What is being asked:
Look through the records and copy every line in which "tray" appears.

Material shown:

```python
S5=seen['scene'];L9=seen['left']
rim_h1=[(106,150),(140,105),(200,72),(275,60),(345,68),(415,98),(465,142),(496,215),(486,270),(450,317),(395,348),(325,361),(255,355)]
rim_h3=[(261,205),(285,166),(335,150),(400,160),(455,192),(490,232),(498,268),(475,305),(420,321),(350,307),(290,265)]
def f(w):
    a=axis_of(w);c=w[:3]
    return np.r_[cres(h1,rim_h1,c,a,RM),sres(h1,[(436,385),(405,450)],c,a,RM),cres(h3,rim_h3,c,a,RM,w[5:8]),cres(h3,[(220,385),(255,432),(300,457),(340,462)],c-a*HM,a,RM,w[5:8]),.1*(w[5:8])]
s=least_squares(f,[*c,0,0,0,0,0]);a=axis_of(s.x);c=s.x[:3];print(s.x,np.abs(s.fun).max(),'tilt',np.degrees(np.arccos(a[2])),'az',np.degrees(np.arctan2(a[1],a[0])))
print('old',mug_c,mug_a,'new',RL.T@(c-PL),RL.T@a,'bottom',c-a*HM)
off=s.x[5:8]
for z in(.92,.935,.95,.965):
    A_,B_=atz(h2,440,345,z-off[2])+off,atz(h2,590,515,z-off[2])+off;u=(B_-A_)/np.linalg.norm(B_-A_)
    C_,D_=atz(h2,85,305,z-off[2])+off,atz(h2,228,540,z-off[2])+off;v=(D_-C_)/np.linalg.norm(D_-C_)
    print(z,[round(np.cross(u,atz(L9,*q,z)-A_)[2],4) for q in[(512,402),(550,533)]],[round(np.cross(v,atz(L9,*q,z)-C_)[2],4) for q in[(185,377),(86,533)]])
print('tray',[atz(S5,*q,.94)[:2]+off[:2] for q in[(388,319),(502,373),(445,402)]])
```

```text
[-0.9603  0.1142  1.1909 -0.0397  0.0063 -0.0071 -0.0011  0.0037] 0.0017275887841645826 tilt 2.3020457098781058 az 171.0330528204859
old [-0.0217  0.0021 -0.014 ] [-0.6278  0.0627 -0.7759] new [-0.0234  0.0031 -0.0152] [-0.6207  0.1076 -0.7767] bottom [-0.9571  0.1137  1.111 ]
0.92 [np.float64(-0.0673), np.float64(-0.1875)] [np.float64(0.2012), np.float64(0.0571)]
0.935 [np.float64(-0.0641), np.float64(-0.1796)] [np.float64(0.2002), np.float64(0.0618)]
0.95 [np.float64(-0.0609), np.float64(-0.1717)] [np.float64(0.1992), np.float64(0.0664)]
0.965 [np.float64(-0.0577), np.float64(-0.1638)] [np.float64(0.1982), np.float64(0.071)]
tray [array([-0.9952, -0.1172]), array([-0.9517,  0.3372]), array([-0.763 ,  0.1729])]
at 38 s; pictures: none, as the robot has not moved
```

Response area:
print('tray',[atz(S5,*q,.94)[:2]+off[:2] for q in[(388,319),(502,373),(445,402)]])
tray [array([-0.9952, -0.1172]), array([-0.9517,  0.3372]), array([-0.763 ,  0.1729])]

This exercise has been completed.